The suit says DHS Secretary Kristi Noem cited certain positive developments—such as increased tourism and real estate investment—as reasons for ending protections, while ignoring key country conditions that had previously justified TPS, including “political violence” and “staggering levels of crime.”
The 60-day timeline provided for the termination of TPS for Hondurans and Nicaraguans is unlawful, the lawsuit argues, because it leaves long-time TPS holders—many of whom have lived and worked legally in the United States for decades—with virtually no time to prepare for losing their legal status and employment authorization.
“The decisions to strip legal status from people who have lived in the U.S. for at least 10 years, and in most cases at least 25, and followed all the rules, are not just callous. It’s also illegal,” said Jessica Bansal, attorney at the National Day Laborer Organizing Network. “The administration cannot manufacture a predetermined outcome without regard for its statutory obligations.”

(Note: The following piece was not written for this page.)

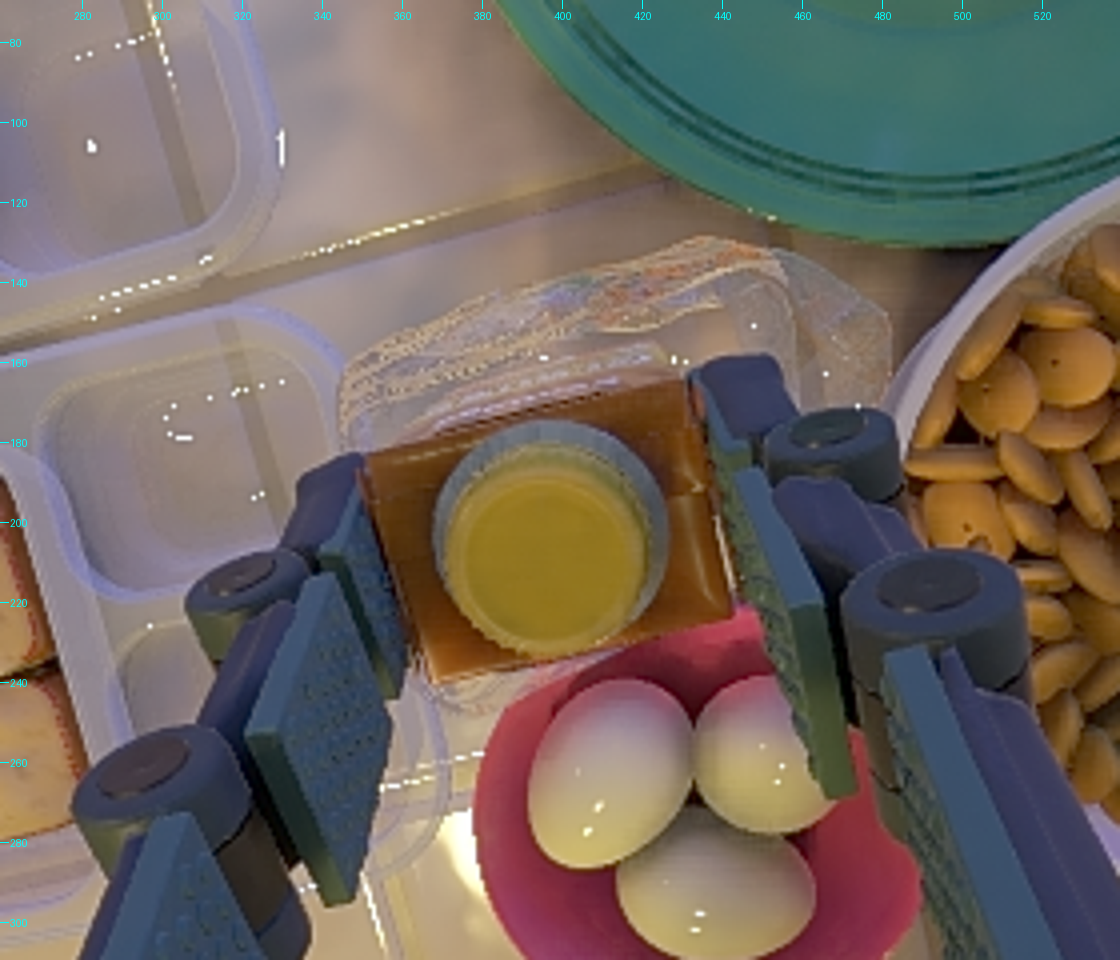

According to the attorneys, no TPS termination in the past 20 years, including those under the first Trump administration, has provided such limited notice to individuals with long-standing protections.
Maureen Porras, the vice mayor of Doral who immigrated to the United States from Nicaragua in 1996, said she found the Trump administration decision “disheartening.” She cited the 2018 protests against Nicaraguan President Daniel Ortega’s government that led to widespread crackdowns on citizens as signs of concern for people returning to the country.

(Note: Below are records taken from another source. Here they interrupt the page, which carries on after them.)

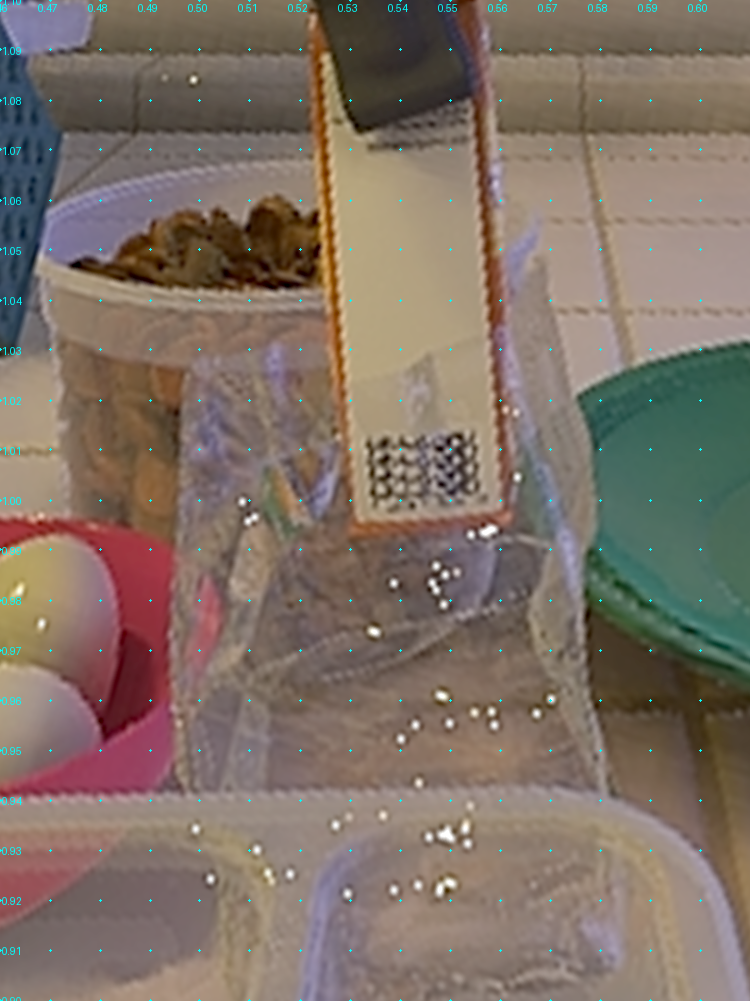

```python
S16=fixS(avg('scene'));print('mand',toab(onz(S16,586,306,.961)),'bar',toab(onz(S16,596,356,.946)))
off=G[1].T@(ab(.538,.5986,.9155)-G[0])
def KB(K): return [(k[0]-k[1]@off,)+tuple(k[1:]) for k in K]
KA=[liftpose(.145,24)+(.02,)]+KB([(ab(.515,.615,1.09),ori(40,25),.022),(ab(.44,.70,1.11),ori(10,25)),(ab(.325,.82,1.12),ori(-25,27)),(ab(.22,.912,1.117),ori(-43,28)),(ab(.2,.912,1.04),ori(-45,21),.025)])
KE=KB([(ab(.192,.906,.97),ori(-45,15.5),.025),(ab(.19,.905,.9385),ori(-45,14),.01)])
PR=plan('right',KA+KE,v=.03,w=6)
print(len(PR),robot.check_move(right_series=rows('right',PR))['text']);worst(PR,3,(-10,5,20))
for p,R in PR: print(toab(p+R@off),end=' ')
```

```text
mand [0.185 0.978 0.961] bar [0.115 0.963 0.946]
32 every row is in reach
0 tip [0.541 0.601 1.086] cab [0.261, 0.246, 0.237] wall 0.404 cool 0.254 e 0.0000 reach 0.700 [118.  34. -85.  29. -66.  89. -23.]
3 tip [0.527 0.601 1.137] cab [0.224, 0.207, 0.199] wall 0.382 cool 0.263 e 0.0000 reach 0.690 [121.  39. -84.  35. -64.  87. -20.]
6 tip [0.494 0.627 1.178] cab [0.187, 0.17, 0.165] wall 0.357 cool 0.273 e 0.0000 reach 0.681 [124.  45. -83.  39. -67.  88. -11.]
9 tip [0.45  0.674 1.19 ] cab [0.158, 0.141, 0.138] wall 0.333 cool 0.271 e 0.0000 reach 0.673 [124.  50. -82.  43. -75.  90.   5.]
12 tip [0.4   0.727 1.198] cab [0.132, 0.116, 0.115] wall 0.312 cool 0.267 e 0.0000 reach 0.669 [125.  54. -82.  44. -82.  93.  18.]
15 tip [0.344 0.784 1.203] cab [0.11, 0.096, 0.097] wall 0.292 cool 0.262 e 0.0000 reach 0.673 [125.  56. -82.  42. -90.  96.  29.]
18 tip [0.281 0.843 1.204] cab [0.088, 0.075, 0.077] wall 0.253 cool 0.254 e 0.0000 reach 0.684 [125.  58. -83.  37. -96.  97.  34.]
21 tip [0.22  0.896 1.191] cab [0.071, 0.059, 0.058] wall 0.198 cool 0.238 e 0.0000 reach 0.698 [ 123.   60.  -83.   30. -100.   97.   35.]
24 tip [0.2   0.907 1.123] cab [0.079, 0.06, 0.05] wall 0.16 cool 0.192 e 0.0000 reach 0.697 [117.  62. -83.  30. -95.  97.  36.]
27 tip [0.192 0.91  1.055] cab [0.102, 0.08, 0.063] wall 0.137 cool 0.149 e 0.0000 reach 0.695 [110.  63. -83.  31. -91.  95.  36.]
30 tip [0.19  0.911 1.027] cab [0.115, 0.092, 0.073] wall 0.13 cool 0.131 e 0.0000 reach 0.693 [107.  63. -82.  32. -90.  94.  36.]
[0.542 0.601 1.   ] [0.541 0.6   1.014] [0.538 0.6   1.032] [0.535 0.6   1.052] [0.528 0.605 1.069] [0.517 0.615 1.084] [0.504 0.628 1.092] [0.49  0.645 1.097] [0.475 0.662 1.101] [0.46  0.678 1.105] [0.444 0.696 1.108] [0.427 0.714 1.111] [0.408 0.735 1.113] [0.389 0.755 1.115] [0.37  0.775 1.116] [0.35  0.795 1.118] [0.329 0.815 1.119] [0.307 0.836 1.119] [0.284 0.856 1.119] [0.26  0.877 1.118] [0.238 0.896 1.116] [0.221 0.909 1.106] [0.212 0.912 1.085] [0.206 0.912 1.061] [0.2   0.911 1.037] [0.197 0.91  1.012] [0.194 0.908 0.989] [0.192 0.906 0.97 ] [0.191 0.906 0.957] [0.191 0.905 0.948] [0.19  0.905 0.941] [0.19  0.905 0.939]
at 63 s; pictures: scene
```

“I don’t think the socio-economic and socio-political conditions are favorable for or safe enough for these folks to return,” she said.
Republican U.S. Rep. Mario Diaz-Balart of Miami said in a posting Monday on X that he is “profoundly concerned for those who cannot safely return to Nicaragua due to the dangers they are likely to face.” He called on the Trump administration to reconsider its TPS decision the Central American nation.

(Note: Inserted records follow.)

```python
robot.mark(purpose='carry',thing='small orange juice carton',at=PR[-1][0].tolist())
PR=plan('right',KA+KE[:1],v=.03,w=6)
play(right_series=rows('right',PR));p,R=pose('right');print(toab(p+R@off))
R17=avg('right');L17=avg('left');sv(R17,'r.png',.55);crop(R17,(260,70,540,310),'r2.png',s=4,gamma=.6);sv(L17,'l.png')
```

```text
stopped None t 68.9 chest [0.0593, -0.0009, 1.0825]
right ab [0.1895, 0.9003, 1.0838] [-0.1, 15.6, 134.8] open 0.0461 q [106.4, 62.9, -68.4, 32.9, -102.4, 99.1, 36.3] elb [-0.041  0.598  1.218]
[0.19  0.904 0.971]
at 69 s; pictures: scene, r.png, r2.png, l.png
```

“For years, the Daniel Ortega and Rosario Murillo regime has deprived the Nicaraguan people of their fundamental freedoms, forcing thousands into exile in numerous countries, including the United States,” his comment on X said.
Miami-Dade County Mayor Daniella Levine Cava said on X on Monday that the decision to end TPS for both countries is “a heartbreaking setback” for hundreds of thousands of immigrants across the country, including many in Miami-Dade.
“For decades, TPS holders from Honduras and Nicaragua have lived and worked here under lawful protection, helping to strengthen our economy and enrich our society,” she said. “Forcing them to return to nations still struggling with widespread insecurity and instability is both inhumane and counterproductive.”
Miami-Dade County Commissioner Marleine Bastien called on Congress to pass legislation to grant permanency to families with TPS.
“Once again, this abrupt and shortsighted reversal puts families at risk of separation and creates unnecessary fear and instability in cities like ours, where TPS recipients are vital members of the workforce and economy,” Bastien said in a statement.
Bastien’s concerns are deeply personal for longtime Honduran and Nicaraguan TPS holders living in Broward and Miami-Dade counties, whose families now face the threat of separation and loss of stability.
Guevara’s grandson, Dubon, said his family fears she will lose all the retirement benefits she earned.
“All she ever did was work,” he said. “It’s just unfair.”